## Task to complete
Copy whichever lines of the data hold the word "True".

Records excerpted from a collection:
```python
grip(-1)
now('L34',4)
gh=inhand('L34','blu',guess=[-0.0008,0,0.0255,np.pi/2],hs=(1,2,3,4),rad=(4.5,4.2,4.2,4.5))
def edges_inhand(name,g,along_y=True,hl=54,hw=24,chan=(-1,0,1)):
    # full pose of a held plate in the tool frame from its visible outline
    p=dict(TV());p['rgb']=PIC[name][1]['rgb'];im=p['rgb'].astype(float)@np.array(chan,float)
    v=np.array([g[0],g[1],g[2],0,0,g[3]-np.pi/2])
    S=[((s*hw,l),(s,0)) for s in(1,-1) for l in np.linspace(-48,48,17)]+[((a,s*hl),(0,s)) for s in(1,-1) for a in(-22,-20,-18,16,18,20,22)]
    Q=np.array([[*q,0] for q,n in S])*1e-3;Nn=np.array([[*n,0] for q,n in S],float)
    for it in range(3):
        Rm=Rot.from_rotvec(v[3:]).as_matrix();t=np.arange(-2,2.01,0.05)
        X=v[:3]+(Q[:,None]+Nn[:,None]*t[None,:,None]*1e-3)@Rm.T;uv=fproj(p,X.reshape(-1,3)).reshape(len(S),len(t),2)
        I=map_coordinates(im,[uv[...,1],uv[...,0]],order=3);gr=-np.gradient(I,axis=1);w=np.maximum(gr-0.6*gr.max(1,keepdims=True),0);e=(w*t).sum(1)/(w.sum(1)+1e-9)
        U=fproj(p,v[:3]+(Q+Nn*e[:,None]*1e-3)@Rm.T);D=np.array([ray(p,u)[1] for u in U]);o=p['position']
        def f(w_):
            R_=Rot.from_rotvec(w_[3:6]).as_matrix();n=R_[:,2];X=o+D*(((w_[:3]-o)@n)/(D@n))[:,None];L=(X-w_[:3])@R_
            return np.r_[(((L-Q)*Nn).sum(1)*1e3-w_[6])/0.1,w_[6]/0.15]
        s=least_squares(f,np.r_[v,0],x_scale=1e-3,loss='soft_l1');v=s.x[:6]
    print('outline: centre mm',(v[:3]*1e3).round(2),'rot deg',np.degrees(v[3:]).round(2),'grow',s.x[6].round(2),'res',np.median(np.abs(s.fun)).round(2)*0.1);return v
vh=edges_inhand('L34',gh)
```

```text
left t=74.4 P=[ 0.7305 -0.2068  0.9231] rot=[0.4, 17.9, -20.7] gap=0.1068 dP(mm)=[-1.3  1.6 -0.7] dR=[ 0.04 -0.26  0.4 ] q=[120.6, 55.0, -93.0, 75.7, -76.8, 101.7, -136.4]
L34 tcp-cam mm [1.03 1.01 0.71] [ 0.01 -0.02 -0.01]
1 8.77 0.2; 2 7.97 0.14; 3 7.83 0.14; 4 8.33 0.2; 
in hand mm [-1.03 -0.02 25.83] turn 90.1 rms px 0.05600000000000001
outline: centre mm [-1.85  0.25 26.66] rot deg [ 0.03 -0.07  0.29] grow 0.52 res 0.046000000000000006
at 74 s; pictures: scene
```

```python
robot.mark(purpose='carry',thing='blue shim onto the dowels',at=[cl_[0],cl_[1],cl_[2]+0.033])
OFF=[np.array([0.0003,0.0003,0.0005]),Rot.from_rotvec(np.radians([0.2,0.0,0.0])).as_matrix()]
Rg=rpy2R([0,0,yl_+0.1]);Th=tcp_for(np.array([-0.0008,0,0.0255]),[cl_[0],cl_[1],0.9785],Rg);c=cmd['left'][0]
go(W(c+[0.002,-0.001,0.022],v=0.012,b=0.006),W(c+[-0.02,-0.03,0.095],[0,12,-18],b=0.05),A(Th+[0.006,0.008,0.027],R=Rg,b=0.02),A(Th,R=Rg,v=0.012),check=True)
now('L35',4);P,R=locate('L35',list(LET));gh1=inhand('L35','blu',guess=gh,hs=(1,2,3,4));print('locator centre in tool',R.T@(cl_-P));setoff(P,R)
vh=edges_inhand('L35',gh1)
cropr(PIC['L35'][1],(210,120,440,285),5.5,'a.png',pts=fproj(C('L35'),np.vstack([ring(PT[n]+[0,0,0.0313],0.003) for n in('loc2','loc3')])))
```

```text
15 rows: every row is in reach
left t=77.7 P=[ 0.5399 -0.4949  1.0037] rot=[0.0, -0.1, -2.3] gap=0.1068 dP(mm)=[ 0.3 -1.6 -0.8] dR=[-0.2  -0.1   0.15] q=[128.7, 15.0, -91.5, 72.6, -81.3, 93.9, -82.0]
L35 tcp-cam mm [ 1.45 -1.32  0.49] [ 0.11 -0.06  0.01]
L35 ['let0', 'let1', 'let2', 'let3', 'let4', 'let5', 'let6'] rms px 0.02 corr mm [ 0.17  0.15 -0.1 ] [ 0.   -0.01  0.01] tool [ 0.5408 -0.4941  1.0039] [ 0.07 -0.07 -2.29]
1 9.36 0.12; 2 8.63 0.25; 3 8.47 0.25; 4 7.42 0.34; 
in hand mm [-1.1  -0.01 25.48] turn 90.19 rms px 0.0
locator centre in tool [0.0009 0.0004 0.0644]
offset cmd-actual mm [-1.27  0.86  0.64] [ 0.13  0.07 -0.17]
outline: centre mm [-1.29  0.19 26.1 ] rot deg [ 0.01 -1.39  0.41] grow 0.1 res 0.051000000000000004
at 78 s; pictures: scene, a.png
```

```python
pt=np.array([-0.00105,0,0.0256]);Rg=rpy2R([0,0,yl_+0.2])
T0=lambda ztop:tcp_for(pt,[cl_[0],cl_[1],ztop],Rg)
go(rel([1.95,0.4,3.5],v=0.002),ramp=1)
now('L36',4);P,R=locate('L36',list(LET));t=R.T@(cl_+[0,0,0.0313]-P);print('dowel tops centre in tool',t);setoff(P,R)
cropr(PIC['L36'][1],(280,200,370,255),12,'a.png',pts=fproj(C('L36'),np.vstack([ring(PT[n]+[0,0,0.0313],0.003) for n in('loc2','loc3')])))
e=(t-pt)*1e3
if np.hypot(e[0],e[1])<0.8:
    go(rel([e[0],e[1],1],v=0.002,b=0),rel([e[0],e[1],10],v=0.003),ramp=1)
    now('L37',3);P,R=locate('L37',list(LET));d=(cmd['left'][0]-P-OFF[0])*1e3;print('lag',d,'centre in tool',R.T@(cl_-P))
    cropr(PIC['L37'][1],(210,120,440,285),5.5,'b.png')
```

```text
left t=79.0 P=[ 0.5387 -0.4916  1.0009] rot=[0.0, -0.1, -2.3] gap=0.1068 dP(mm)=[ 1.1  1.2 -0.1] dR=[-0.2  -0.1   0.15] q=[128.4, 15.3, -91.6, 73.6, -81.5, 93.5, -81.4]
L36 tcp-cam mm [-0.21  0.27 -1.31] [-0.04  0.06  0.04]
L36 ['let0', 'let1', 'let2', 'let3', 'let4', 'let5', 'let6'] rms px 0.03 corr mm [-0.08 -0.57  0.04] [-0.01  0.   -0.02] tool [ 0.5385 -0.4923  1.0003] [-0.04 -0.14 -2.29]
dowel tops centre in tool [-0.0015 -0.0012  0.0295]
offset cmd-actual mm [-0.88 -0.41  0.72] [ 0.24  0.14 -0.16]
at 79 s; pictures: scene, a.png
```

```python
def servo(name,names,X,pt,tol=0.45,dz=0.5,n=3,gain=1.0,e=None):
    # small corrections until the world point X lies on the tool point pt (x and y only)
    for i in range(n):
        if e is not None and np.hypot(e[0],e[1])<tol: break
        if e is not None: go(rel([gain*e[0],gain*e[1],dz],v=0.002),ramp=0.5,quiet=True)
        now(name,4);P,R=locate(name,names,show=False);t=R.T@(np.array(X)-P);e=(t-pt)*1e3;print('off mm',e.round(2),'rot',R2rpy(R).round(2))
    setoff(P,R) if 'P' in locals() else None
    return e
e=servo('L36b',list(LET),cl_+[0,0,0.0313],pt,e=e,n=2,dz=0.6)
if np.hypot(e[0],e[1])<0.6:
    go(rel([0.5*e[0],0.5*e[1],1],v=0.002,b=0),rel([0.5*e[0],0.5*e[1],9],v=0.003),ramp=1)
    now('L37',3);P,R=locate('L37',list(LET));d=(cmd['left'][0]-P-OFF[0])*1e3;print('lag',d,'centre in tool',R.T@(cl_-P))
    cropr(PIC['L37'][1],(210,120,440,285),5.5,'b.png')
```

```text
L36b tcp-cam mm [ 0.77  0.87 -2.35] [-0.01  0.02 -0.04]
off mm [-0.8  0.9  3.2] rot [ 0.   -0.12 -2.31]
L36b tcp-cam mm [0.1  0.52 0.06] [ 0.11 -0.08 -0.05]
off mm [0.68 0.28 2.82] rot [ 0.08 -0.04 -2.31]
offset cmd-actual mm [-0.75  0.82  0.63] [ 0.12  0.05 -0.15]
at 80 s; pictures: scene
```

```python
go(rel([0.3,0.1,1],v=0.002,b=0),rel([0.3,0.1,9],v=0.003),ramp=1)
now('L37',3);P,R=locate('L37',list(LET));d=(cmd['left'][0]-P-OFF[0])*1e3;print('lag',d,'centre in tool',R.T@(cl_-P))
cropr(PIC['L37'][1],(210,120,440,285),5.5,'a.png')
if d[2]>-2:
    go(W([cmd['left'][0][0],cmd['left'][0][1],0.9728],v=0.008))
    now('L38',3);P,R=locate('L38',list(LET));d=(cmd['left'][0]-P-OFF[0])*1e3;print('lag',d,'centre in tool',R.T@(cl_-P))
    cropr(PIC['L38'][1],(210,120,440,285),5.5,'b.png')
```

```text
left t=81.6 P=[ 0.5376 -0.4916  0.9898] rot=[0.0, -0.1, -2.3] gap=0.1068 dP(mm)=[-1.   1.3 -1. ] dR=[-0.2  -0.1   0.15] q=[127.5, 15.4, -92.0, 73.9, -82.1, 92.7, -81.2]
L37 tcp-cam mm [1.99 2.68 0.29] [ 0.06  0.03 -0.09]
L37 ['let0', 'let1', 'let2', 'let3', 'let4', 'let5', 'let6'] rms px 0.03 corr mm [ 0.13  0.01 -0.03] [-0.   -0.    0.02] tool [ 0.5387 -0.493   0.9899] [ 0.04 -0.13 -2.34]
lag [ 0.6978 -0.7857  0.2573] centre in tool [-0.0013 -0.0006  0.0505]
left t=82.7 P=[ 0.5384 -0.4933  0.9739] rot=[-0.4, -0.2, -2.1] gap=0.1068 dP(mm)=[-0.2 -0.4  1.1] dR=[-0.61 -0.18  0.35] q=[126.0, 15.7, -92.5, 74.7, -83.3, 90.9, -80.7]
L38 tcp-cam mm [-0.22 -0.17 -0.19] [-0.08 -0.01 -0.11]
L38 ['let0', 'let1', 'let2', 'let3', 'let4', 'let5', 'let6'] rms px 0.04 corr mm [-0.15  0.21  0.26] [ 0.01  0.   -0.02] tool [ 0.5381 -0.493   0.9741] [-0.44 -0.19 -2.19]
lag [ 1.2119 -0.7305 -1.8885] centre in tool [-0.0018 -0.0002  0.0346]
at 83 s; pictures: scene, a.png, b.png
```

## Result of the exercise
def edges_inhand(name,g,along_y=True,hl=54,hw=24,chan=(-1,0,1)):
        I=map_coordinates(im,[uv[...,1],uv[...,0]],order=3);gr=-np.gradient(I,axis=1);w=np.maximum(gr-0.6*gr.max(1,keepdims=True),0);e=(w*t).sum(1)/(w.sum(1)+1e-9)
go(W(c+[0.002,-0.001,0.022],v=0.012,b=0.006),W(c+[-0.02,-0.03,0.095],[0,12,-18],b=0.05),A(Th+[0.006,0.008,0.027],R=Rg,b=0.02),A(Th,R=Rg,v=0.012),check=True)
        if e is not None: go(rel([gain*e[0],gain*e[1],dz],v=0.002),ramp=0.5,quiet=True)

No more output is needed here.